The ringgit maintained its upward momentum today, opening stronger versus the US dollar, as US Treasury rates and dollar indexes fell to their lowest levels in months, according to an expert.
The ringgit was trading at 4.6415/6465 vs the US dollar at 9 a.m., up from 4.6690/6725 at the close on Tuesday.
According to SPI Asset Management managing partner Stephen Innes, the US dollar fell after dovish statements by US Federal Reserve (Fed) governor Christopher Waller on Tuesday.
Waller believed to be “increasingly confident that policy is currently well positioned to slow the economy and get inflation back to 2.0 per cent.”
According to Innes, a Fed member’s dovish tilt is a significant confirmation bias for a market that was already positioned for rate reduction next year.
“The yield on the two-year US Treasury note, which correlates with Fed Funds interest rate expectations, fell to 4.75 percent, its lowest level since August.”
“This should be very beneficial to the ringgit.” As a result, the market is opening up below the critical 4.50 barrier,” he told Bernama.
The ringgit was trading down against a basket of major currencies in early trade, with the exception of the euro, which improved to 5.1121/1177 from 5.1140/1178 at Tuesday’s close.

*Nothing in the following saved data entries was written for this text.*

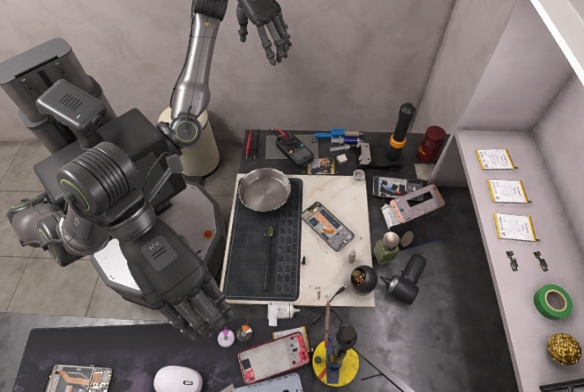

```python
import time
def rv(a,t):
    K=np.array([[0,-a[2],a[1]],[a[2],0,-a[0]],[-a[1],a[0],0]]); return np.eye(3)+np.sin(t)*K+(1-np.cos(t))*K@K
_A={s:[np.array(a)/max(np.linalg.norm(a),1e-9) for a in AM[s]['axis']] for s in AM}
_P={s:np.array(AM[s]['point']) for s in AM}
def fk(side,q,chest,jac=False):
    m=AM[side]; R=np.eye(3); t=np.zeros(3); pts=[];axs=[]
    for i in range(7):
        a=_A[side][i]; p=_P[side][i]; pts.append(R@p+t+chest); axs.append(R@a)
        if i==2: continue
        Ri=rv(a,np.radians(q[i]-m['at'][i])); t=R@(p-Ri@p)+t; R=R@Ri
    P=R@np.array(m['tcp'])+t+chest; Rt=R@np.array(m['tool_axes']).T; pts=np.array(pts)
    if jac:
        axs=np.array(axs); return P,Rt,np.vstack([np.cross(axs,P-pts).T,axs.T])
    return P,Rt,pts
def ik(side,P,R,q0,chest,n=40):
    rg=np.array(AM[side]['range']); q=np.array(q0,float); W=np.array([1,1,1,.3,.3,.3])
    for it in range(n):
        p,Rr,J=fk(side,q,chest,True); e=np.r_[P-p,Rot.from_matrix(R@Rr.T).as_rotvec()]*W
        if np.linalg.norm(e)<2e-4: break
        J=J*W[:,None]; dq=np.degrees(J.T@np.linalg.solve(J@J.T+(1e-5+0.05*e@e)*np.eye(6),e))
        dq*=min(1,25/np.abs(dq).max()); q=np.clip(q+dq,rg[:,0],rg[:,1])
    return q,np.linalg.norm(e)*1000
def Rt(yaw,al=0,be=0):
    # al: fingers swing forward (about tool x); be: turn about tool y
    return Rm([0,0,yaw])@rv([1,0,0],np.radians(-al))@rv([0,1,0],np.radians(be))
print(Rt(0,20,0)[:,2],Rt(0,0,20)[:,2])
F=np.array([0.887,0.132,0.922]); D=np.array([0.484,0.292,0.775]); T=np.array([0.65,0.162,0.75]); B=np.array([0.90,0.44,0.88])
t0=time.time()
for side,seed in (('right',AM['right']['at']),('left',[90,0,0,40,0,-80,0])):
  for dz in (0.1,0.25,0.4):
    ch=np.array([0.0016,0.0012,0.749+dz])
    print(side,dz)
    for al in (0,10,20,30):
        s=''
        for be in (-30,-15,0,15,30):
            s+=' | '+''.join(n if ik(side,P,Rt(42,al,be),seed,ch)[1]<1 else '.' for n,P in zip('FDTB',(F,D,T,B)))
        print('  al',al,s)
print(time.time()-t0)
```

It decreased against the Japanese yen, falling to 3.1629/1665 from 3.1430/1456 yesterday, and dipped against the British pound, falling to 5.9054/9117 from 5.8965/9009 before.
The local currency was largely trading higher versus other Asean currencies.
It rose somewhat against the Singapore dollar to 3.4920/4962 from 3.4948/4976, strengthened against the Philippine peso to 8.39/8.40 from 8.42/8.43, and strengthened against the Indonesian rupiah to 300.6/301.1 from 302.4/302.8 at the end yesterday.
Lastly, the ringgit fell to 13.3915/4137 versus the Thai baht, down from 13.3629/3791 yesterday.